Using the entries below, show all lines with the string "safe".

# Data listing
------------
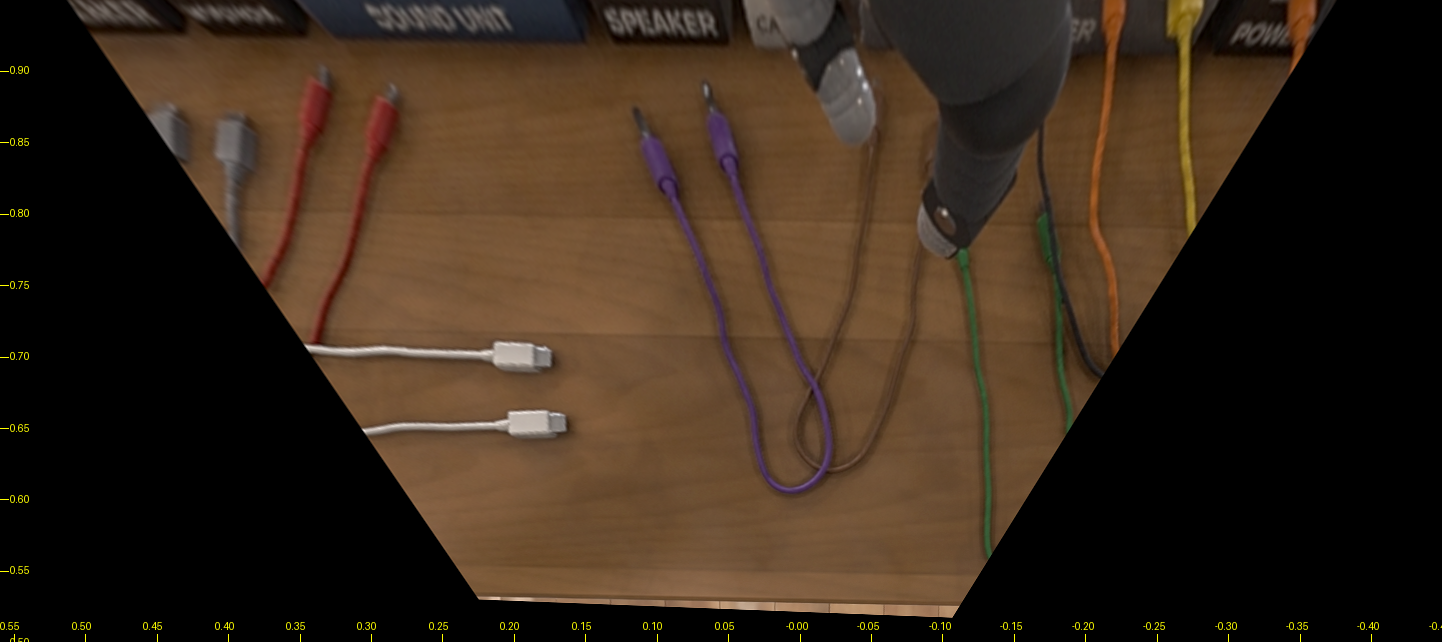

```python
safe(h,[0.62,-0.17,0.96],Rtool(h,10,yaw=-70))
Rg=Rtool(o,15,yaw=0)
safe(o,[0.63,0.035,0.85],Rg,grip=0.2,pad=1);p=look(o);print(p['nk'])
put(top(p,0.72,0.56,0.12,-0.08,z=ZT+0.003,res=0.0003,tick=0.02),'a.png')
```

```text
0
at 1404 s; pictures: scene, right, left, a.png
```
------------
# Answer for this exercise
safe(h,[0.62,-0.17,0.96],Rtool(h,10,yaw=-70))
safe(o,[0.63,0.035,0.85],Rg,grip=0.2,pad=1);p=look(o);print(p['nk'])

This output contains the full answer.